Daily BriefsJapan

Daily Brief Japan: Seven & I Holdings, Shiseido Company, Paris Miki Holdings, Workman Co Ltd, Aoyama Zaisan Networks Co Lt, TSE Tokyo Price Index TOPIX and more

In today’s briefing:

  • Seven & I Holdings (3382 JP): The MBO Is Starting to Shape Up
  • Shiseido (4911) | Makeup for Lost Time: Shiseido’s Turnaround Strategy
  • Paris Miki Holdings (7455 JP): 1H FY03/25 report update
  • Workman Under Pressure
  • Aoyama Zaisan Networks Company (8929 JP) – Proactive Capital Allocation
  • Independent Directors Are Responsible for Disclosures that Have Gaps from the Investors’ Perspective


Seven & I Holdings (3382 JP): The MBO Is Starting to Shape Up

By Arun George

  • On 4 December, Bloomberg reported that the Seven & I Holdings (3382 JP) MBO is set to include plans for a US Assets IPO to raise more than JPY1 trillion. 
  • The MBO faces two immediate challenges: securing financing and the Board’s approval. The US Assets IPO would help alleviate both these issues.
  • The potential market cap of US Assets is around US$24 billion, or 53% of 7&i’s market cap. The US Assets IPO should also encourage Couche-Tard to persist with its offer. 

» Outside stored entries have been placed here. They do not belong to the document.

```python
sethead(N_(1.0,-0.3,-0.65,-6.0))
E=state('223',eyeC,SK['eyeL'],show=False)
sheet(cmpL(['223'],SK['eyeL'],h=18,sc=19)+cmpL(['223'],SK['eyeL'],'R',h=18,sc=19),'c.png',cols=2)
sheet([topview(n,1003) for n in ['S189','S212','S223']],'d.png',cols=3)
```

Shiseido (4911) | Makeup for Lost Time: Shiseido’s Turnaround Strategy

By Mark Chadwick

  • Shiseido’s stock price has dropped 70% from its post-pandemic peak, presenting a buying opportunity amid ongoing industry challenges.
  • The company’s two-year action plan aims to restore profitability through aggressive cost-cutting and restructuring measures.
  • Successful execution could drive significant upside, while failure may attract acquisition interest due to Shiseido’s strong Asia-Pacific brand presence.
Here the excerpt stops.